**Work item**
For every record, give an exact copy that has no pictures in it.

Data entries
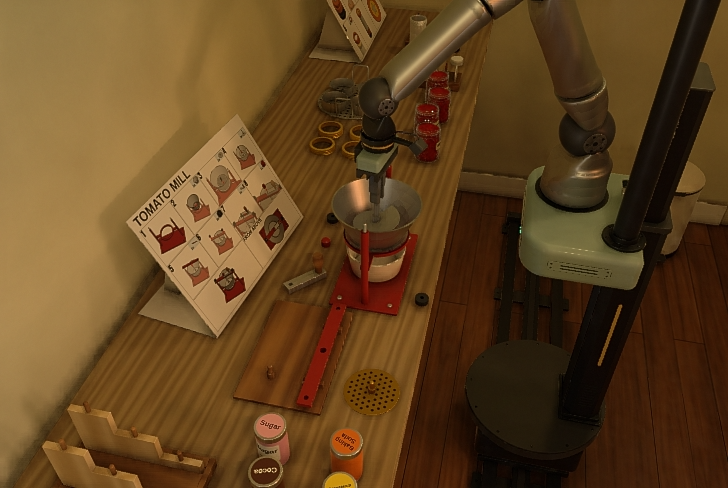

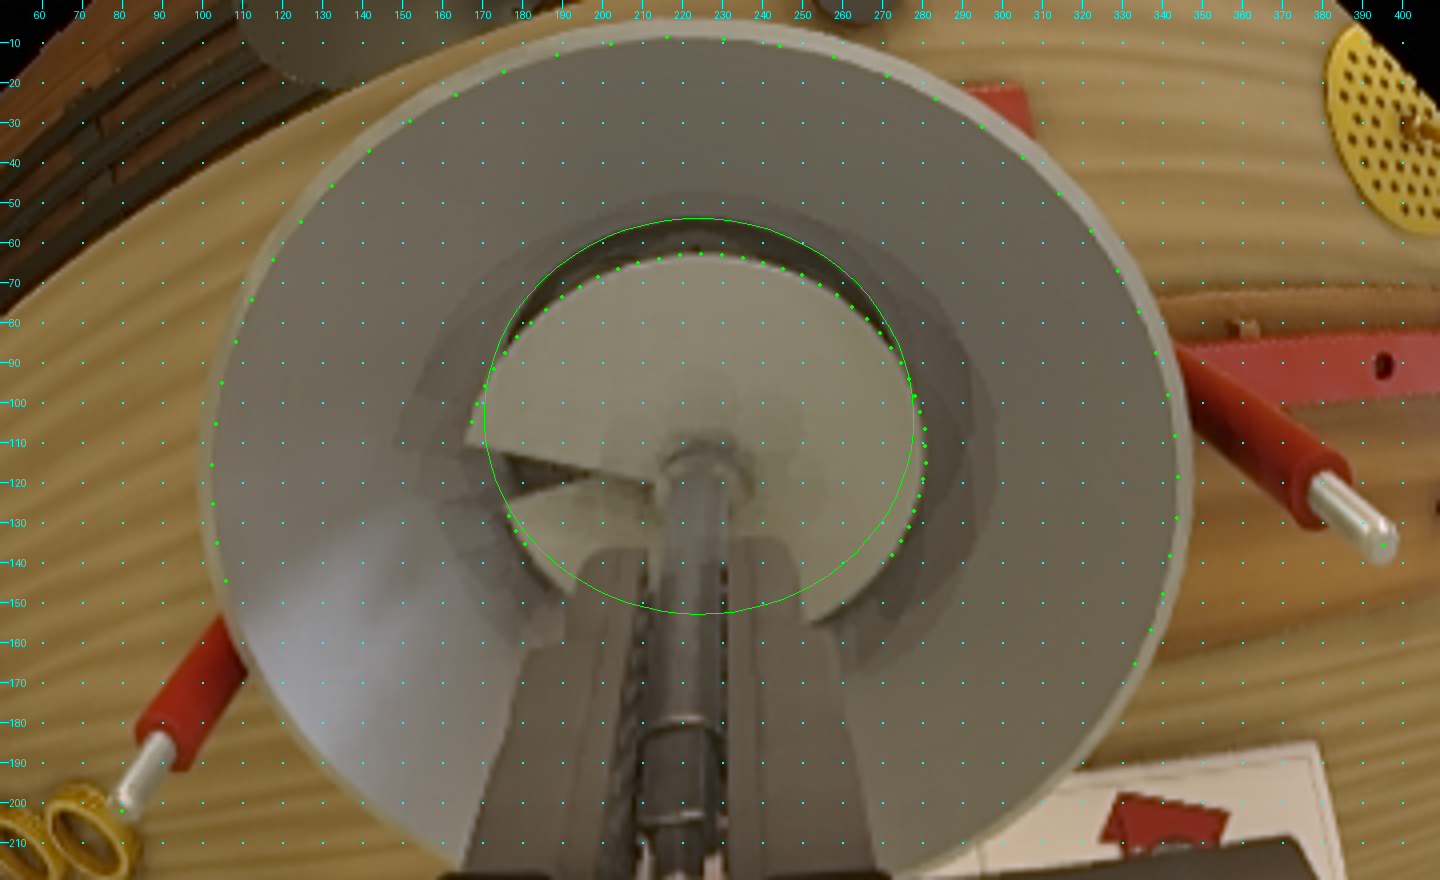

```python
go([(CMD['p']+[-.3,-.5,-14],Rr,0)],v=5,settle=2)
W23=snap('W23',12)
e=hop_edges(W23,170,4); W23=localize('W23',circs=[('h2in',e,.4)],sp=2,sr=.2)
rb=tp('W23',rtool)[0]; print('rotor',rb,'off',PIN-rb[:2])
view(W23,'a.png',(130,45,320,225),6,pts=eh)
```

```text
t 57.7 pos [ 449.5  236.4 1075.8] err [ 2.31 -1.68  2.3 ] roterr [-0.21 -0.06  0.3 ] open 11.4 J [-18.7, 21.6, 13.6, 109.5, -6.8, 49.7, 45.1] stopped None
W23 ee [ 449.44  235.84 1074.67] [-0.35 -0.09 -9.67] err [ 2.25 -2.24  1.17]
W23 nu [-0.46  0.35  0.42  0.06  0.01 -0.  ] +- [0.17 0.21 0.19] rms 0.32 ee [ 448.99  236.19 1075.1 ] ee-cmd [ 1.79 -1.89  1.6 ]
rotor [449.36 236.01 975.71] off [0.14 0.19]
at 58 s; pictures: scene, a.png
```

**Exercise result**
```python
go([(CMD['p']+[-.3,-.5,-14],Rr,0)],v=5,settle=2)
W23=snap('W23',12)
e=hop_edges(W23,170,4); W23=localize('W23',circs=[('h2in',e,.4)],sp=2,sr=.2)
rb=tp('W23',rtool)[0]; print('rotor',rb,'off',PIN-rb[:2])
view(W23,'a.png',(130,45,320,225),6,pts=eh)
```

```text
t 57.7 pos [ 449.5  236.4 1075.8] err [ 2.31 -1.68  2.3 ] roterr [-0.21 -0.06  0.3 ] open 11.4 J [-18.7, 21.6, 13.6, 109.5, -6.8, 49.7, 45.1] stopped None
W23 ee [ 449.44  235.84 1074.67] [-0.35 -0.09 -9.67] err [ 2.25 -2.24  1.17]
W23 nu [-0.46  0.35  0.42  0.06  0.01 -0.  ] +- [0.17 0.21 0.19] rms 0.32 ee [ 448.99  236.19 1075.1 ] ee-cmd [ 1.79 -1.89  1.6 ]
rotor [449.36 236.01 975.71] off [0.14 0.19]
at 58 s; pictures: scene, a.png
```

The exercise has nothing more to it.